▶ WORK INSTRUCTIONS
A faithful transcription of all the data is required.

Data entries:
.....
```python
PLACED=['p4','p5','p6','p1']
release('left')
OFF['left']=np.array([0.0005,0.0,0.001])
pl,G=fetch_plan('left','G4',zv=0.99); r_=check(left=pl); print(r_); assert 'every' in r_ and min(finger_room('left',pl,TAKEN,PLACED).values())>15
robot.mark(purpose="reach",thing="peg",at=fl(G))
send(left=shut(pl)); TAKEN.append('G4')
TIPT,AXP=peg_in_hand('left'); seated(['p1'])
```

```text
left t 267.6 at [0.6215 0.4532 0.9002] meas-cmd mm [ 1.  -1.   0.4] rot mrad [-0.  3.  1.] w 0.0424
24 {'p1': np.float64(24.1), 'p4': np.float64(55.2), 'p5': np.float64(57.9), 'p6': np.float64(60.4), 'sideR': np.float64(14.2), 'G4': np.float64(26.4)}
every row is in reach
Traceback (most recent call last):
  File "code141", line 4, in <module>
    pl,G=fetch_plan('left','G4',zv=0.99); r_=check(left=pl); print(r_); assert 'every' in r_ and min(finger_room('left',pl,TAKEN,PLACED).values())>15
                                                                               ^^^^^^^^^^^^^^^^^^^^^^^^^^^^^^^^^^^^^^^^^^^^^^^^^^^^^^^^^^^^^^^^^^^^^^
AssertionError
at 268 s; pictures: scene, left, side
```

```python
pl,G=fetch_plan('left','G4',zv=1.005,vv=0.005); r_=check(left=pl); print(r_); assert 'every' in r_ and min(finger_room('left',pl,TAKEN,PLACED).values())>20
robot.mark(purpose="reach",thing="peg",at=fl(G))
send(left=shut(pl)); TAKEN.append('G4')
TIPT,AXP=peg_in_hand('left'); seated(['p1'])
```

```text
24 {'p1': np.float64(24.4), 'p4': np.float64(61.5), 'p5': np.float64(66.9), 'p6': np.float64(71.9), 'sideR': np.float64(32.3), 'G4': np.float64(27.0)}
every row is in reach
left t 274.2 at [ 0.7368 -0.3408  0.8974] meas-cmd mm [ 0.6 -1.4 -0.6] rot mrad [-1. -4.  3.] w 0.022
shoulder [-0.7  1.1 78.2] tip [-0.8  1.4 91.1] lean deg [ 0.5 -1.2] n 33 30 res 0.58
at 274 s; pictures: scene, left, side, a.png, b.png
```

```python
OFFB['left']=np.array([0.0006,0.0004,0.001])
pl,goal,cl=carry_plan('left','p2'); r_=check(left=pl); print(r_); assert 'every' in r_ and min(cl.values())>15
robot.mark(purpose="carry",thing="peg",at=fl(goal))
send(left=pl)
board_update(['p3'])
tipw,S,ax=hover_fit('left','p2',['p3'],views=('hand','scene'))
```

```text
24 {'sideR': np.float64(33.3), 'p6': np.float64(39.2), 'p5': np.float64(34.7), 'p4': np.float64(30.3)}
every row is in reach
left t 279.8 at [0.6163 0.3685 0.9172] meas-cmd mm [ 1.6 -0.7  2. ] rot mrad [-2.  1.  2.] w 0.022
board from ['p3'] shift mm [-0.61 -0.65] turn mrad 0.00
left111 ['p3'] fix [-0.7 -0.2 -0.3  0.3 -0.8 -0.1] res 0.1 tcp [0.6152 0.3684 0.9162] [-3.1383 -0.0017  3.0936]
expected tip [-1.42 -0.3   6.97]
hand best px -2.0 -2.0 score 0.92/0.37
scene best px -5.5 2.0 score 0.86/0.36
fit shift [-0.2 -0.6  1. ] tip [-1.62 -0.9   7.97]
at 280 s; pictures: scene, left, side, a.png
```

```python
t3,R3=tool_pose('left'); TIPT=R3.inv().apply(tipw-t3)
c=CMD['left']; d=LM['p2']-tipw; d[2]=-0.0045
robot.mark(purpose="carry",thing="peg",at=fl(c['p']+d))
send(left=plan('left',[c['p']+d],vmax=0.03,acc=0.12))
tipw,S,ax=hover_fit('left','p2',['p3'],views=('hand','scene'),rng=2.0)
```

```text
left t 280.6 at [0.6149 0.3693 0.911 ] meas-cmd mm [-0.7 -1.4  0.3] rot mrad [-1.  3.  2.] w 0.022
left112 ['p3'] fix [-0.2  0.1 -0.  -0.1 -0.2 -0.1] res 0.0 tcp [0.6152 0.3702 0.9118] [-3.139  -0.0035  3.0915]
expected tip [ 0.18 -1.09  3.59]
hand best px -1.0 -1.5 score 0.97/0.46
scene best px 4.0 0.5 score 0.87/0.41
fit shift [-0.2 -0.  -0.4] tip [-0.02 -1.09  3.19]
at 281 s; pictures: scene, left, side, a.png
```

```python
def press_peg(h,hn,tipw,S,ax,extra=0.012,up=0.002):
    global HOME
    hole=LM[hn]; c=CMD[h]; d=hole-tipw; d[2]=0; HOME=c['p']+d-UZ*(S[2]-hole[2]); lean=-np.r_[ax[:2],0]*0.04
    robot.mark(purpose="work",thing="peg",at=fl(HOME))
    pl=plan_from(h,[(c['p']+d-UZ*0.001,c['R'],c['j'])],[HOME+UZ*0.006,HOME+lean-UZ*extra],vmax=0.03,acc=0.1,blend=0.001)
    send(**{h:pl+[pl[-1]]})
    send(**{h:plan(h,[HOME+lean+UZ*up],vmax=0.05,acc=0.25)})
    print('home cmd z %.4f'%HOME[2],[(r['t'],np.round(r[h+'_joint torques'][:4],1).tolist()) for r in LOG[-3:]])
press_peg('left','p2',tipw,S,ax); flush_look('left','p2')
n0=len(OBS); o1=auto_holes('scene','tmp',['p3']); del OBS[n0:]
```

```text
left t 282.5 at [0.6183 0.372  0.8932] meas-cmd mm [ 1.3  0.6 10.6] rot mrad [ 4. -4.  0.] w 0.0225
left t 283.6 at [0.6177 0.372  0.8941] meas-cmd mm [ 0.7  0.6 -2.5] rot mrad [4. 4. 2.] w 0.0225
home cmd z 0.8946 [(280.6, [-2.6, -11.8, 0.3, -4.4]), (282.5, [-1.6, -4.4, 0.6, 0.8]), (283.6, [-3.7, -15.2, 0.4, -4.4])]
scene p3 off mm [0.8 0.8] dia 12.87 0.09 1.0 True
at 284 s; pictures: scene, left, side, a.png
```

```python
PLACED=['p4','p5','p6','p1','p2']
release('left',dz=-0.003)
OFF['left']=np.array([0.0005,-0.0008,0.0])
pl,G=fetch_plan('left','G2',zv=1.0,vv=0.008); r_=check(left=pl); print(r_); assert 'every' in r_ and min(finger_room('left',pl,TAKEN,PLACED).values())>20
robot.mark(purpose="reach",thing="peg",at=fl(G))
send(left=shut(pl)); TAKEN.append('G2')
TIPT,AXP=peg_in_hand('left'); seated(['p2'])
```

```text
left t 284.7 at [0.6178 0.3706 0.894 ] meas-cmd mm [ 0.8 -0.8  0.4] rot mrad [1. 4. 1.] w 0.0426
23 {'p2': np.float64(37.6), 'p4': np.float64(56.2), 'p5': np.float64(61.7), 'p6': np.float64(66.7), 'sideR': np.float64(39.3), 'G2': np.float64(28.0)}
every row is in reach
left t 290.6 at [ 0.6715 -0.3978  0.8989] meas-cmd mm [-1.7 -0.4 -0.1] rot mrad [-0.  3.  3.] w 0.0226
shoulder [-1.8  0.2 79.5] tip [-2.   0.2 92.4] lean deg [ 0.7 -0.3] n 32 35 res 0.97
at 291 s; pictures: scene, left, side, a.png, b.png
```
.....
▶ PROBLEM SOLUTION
```python
PLACED=['p4','p5','p6','p1']
release('left')
OFF['left']=np.array([0.0005,0.0,0.001])
pl,G=fetch_plan('left','G4',zv=0.99); r_=check(left=pl); print(r_); assert 'every' in r_ and min(finger_room('left',pl,TAKEN,PLACED).values())>15
robot.mark(purpose="reach",thing="peg",at=fl(G))
send(left=shut(pl)); TAKEN.append('G4')
TIPT,AXP=peg_in_hand('left'); seated(['p1'])
```

```text
left t 267.6 at [0.6215 0.4532 0.9002] meas-cmd mm [ 1.  -1.   0.4] rot mrad [-0.  3.  1.] w 0.0424
24 {'p1': np.float64(24.1), 'p4': np.float64(55.2), 'p5': np.float64(57.9), 'p6': np.float64(60.4), 'sideR': np.float64(14.2), 'G4': np.float64(26.4)}
every row is in reach
Traceback (most recent call last):
  File "code141", line 4, in <module>
    pl,G=fetch_plan('left','G4',zv=0.99); r_=check(left=pl); print(r_); assert 'every' in r_ and min(finger_room('left',pl,TAKEN,PLACED).values())>15
                                                                               ^^^^^^^^^^^^^^^^^^^^^^^^^^^^^^^^^^^^^^^^^^^^^^^^^^^^^^^^^^^^^^^^^^^^^^
AssertionError
at 268 s; pictures: scene, left, side
```

```python
pl,G=fetch_plan('left','G4',zv=1.005,vv=0.005); r_=check(left=pl); print(r_); assert 'every' in r_ and min(finger_room('left',pl,TAKEN,PLACED).values())>20
robot.mark(purpose="reach",thing="peg",at=fl(G))
send(left=shut(pl)); TAKEN.append('G4')
TIPT,AXP=peg_in_hand('left'); seated(['p1'])
```

```text
24 {'p1': np.float64(24.4), 'p4': np.float64(61.5), 'p5': np.float64(66.9), 'p6': np.float64(71.9), 'sideR': np.float64(32.3), 'G4': np.float64(27.0)}
every row is in reach
left t 274.2 at [ 0.7368 -0.3408  0.8974] meas-cmd mm [ 0.6 -1.4 -0.6] rot mrad [-1. -4.  3.] w 0.022
shoulder [-0.7  1.1 78.2] tip [-0.8  1.4 91.1] lean deg [ 0.5 -1.2] n 33 30 res 0.58
at 274 s; pictures: scene, left, side, a.png, b.png
```

```python
OFFB['left']=np.array([0.0006,0.0004,0.001])
pl,goal,cl=carry_plan('left','p2'); r_=check(left=pl); print(r_); assert 'every' in r_ and min(cl.values())>15
robot.mark(purpose="carry",thing="peg",at=fl(goal))
send(left=pl)
board_update(['p3'])
tipw,S,ax=hover_fit('left','p2',['p3'],views=('hand','scene'))
```

```text
24 {'sideR': np.float64(33.3), 'p6': np.float64(39.2), 'p5': np.float64(34.7), 'p4': np.float64(30.3)}
every row is in reach
left t 279.8 at [0.6163 0.3685 0.9172] meas-cmd mm [ 1.6 -0.7  2. ] rot mrad [-2.  1.  2.] w 0.022
board from ['p3'] shift mm [-0.61 -0.65] turn mrad 0.00
left111 ['p3'] fix [-0.7 -0.2 -0.3  0.3 -0.8 -0.1] res 0.1 tcp [0.6152 0.3684 0.9162] [-3.1383 -0.0017  3.0936]
expected tip [-1.42 -0.3   6.97]
hand best px -2.0 -2.0 score 0.92/0.37
scene best px -5.5 2.0 score 0.86/0.36
fit shift [-0.2 -0.6  1. ] tip [-1.62 -0.9   7.97]
at 280 s; pictures: scene, left, side, a.png
```

```python
t3,R3=tool_pose('left'); TIPT=R3.inv().apply(tipw-t3)
c=CMD['left']; d=LM['p2']-tipw; d[2]=-0.0045
robot.mark(purpose="carry",thing="peg",at=fl(c['p']+d))
send(left=plan('left',[c['p']+d],vmax=0.03,acc=0.12))
tipw,S,ax=hover_fit('left','p2',['p3'],views=('hand','scene'),rng=2.0)
```

```text
left t 280.6 at [0.6149 0.3693 0.911 ] meas-cmd mm [-0.7 -1.4  0.3] rot mrad [-1.  3.  2.] w 0.022
left112 ['p3'] fix [-0.2  0.1 -0.  -0.1 -0.2 -0.1] res 0.0 tcp [0.6152 0.3702 0.9118] [-3.139  -0.0035  3.0915]
expected tip [ 0.18 -1.09  3.59]
hand best px -1.0 -1.5 score 0.97/0.46
scene best px 4.0 0.5 score 0.87/0.41
fit shift [-0.2 -0.  -0.4] tip [-0.02 -1.09  3.19]
at 281 s; pictures: scene, left, side, a.png
```

```python
def press_peg(h,hn,tipw,S,ax,extra=0.012,up=0.002):
    global HOME
    hole=LM[hn]; c=CMD[h]; d=hole-tipw; d[2]=0; HOME=c['p']+d-UZ*(S[2]-hole[2]); lean=-np.r_[ax[:2],0]*0.04
    robot.mark(purpose="work",thing="peg",at=fl(HOME))
    pl=plan_from(h,[(c['p']+d-UZ*0.001,c['R'],c['j'])],[HOME+UZ*0.006,HOME+lean-UZ*extra],vmax=0.03,acc=0.1,blend=0.001)
    send(**{h:pl+[pl[-1]]})
    send(**{h:plan(h,[HOME+lean+UZ*up],vmax=0.05,acc=0.25)})
    print('home cmd z %.4f'%HOME[2],[(r['t'],np.round(r[h+'_joint torques'][:4],1).tolist()) for r in LOG[-3:]])
press_peg('left','p2',tipw,S,ax); flush_look('left','p2')
n0=len(OBS); o1=auto_holes('scene','tmp',['p3']); del OBS[n0:]
```

```text
left t 282.5 at [0.6183 0.372  0.8932] meas-cmd mm [ 1.3  0.6 10.6] rot mrad [ 4. -4.  0.] w 0.0225
left t 283.6 at [0.6177 0.372  0.8941] meas-cmd mm [ 0.7  0.6 -2.5] rot mrad [4. 4. 2.] w 0.0225
home cmd z 0.8946 [(280.6, [-2.6, -11.8, 0.3, -4.4]), (282.5, [-1.6, -4.4, 0.6, 0.8]), (283.6, [-3.7, -15.2, 0.4, -4.4])]
scene p3 off mm [0.8 0.8] dia 12.87 0.09 1.0 True
at 284 s; pictures: scene, left, side, a.png
```

```python
PLACED=['p4','p5','p6','p1','p2']
release('left',dz=-0.003)
OFF['left']=np.array([0.0005,-0.0008,0.0])
pl,G=fetch_plan('left','G2',zv=1.0,vv=0.008); r_=check(left=pl); print(r_); assert 'every' in r_ and min(finger_room('left',pl,TAKEN,PLACED).values())>20
robot.mark(purpose="reach",thing="peg",at=fl(G))
send(left=shut(pl)); TAKEN.append('G2')
TIPT,AXP=peg_in_hand('left'); seated(['p2'])
```

```text
left t 284.7 at [0.6178 0.3706 0.894 ] meas-cmd mm [ 0.8 -0.8  0.4] rot mrad [1. 4. 1.] w 0.0426
23 {'p2': np.float64(37.6), 'p4': np.float64(56.2), 'p5': np.float64(61.7), 'p6': np.float64(66.7), 'sideR': np.float64(39.3), 'G2': np.float64(28.0)}
every row is in reach
left t 290.6 at [ 0.6715 -0.3978  0.8989] meas-cmd mm [-1.7 -0.4 -0.1] rot mrad [-0.  3.  3.] w 0.0226
shoulder [-1.8  0.2 79.5] tip [-2.   0.2 92.4] lean deg [ 0.7 -0.3] n 32 35 res 0.97
at 291 s; pictures: scene, left, side, a.png, b.png
```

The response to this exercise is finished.